In his introduction to Alice's Adventures: Lewis Carroll in Popular Culture, Will Brooker acknowledges the complexities of his announced subject: "'Carroll' and 'Alice' and what they mean to us" (xvii). Citing Virginia Woolf's argument that Lewis Carroll and his Alice books are impossible to pin down—ever changing as we try to make sense of them—Brooker suggests that analyzing the countless "texts" growing out of the "cultural myths" associated with "Carroll" and "Alice" would be a nearly impossible task. Consequently, Brooker addresses "a small sample" of Alice-related "texts" produced between 1990 and 2003, dividing them into nine categories—biographies of Carroll, newspaper and magazine articles, literary criticism, illustrations, fiction, film, videogames, fan clubs, and museums/theme parks (xv). Additionally, he focuses on "two contemporary traces of two specific discourses around Carroll and 'Alice'." In the first, "Carroll is a sainted innocent, his books are joyous nonsense and Alice is his muse," while in the second, "Carroll is a paedophile [sic], his books are dark allegories, and Alice is his obsession" (xv). Unfortunately, Brooker's narrow focus and thesis prevent him from saying much that is original or insightful about the meaning of either Carroll or Alice in popular culture.

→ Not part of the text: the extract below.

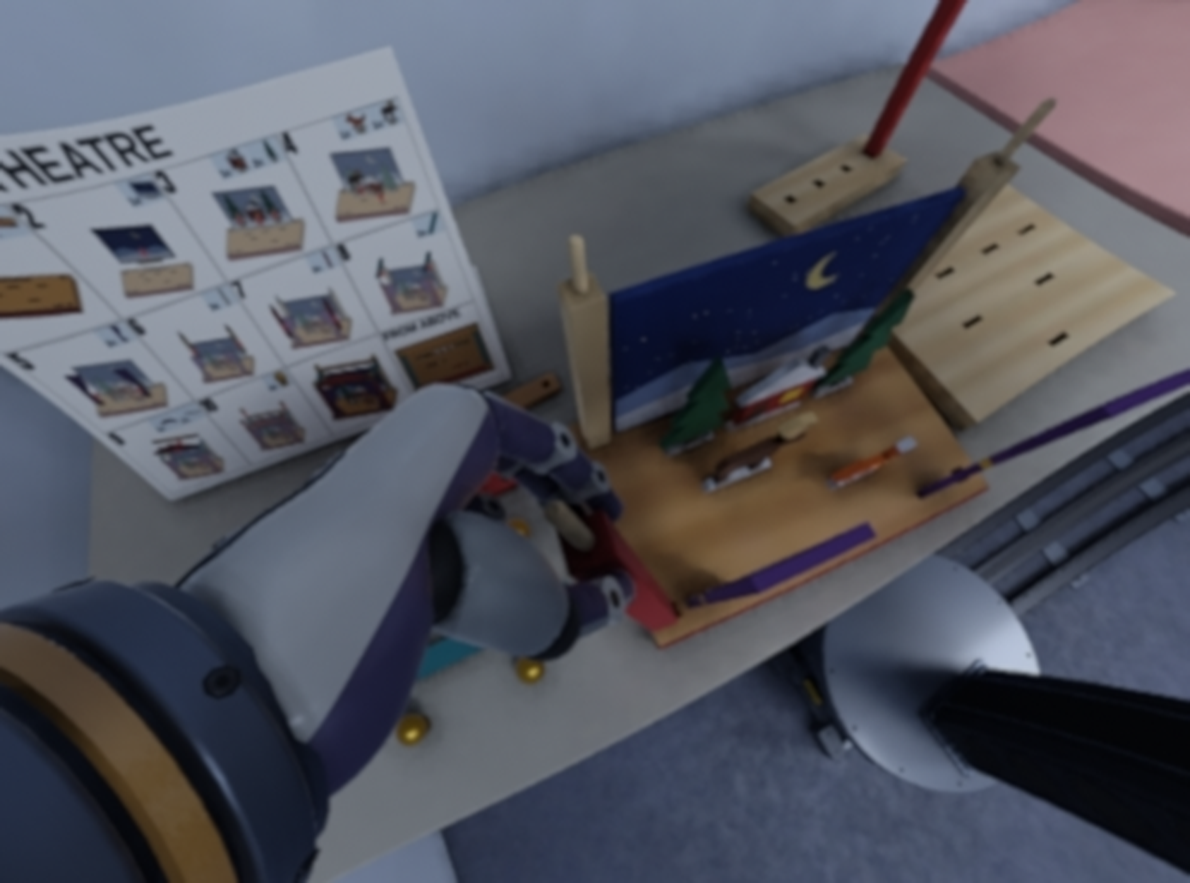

I am not suggesting that this study has no redeeming qualities. Readers with little prior knowledge of Alice imitations and adaptations may enjoy some of Brooker's thick description of contemporary Alice texts. However, scholarly readers may conclude that Alice's Adventures: Lewis Carroll in Popular Culture is a little like the "Caucus-race" in Carroll's Wonderland—a circular journey leaving participants with the question, "But who has won?"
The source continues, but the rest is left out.